Money falls fast, too. My first year running my business, I earned $75. I was able to pick up some consulting work for hedge funds to help make ends meet. I ended up going on my girlfriend’s health insurance policy to save cash. For bootstrapped entrepreneurs, this period of austerity is like growing up during a World War, where rations are strict and you count every dollar. Even though I had quite a bit of savings, it’s very psychologically difficult watching your bank account go down every month with no prospects of a paycheck.
Your diet degrades. Spending so much time alone with laser-like focus on your company is hard on your stomach and waistline. I ate Subway or Domino’s extensively, or forgot to eat, as I optimized for cost and convenience. Eating became a distraction, a growling stomach an annoyance. I ate the same thing — a half-foot Black Forest Ham on Italian bread with provolone cheese – and became so automated I could order without losing my train of thought.
You lose verbal skills. Working 16 to 20 hours a day alone from home kills your ability to communicate – or relate – to another human being. When I forced myself to get out of my head and go to a party, I found I couldn’t hear – or often care about – what others were saying. If I opened my mouth, a stream of consciousness about what I was working on that day would burst out. You’re like a mountain hermit coming down from the hills. It’s hard to relate to city folk.

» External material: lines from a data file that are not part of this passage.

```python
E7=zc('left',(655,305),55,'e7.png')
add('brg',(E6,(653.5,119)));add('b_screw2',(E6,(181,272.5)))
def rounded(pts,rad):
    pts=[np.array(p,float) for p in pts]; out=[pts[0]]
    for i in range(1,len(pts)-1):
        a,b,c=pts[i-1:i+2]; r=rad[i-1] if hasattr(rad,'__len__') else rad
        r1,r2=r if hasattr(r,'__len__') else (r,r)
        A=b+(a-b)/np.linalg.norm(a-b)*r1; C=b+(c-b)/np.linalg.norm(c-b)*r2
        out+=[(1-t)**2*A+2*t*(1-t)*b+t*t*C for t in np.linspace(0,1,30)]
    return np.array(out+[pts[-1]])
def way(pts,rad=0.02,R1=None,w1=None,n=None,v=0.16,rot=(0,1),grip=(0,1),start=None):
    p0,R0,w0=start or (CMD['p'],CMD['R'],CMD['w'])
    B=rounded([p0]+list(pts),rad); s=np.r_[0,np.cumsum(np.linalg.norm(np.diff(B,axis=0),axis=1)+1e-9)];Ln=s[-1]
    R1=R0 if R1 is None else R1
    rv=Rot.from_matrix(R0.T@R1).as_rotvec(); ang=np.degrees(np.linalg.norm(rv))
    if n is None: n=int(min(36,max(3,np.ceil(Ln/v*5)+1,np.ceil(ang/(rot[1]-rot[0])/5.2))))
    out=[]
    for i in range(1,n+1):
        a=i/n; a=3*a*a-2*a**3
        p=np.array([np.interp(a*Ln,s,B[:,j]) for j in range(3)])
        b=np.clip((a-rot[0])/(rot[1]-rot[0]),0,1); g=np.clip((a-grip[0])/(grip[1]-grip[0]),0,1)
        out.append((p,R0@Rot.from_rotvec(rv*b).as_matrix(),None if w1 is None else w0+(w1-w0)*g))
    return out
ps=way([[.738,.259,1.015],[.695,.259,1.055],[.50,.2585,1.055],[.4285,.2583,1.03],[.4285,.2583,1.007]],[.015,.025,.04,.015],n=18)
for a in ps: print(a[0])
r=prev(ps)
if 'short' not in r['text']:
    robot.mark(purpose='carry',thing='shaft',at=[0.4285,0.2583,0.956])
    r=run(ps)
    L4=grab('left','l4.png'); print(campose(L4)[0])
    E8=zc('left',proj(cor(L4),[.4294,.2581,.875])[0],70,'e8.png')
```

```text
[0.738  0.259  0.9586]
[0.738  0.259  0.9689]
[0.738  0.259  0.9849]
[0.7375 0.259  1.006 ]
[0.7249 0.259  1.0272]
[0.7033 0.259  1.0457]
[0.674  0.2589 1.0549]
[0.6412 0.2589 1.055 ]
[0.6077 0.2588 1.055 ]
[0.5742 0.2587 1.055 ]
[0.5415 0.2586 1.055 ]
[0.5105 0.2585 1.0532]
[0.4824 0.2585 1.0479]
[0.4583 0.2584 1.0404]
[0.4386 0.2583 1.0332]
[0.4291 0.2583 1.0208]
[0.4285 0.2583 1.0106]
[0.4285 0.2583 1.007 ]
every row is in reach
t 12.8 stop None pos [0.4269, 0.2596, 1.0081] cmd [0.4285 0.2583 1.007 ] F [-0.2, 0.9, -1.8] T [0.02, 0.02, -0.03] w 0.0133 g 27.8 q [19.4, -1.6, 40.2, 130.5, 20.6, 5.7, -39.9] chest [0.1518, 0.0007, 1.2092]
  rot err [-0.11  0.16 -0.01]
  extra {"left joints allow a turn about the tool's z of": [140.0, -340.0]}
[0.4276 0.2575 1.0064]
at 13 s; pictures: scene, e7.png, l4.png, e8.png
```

I’m glad I didn’t know then what I know now; the learning curve is so steep when starting a business. But being naïve can pay off; you explore opportunities others ignore because you don’t know any better. And I doubt I would have done this if I had a wife, kids and a mortgage to pay. It pays to be single and clueless. Work is so all-consuming, I would have had to have an extraordinarily understanding partner or a good divorce attorney. The financial responsibility of people who depend upon you would inevitably lead to seeking a quick payoff rather than digging in for long-term rewards.
Luck is as important as smarts. Hard work goes without saying, but luck is elemental – and something you can’t control. About two years after starting NerdWallet, I was given an opportunity to end my exile from the hedge fund world. I was offered a fund manager position with $75 million in seed capital. As luck would have it, the offer came at the same time that NerdWallet turned a financial corner — our profits quadrupled in a single month. Had that job offer come a month earlier, I might have taken it.
But after two years foraging through the entrepreneurial wilderness to finally find a clear path toward profitability, there was no looking back.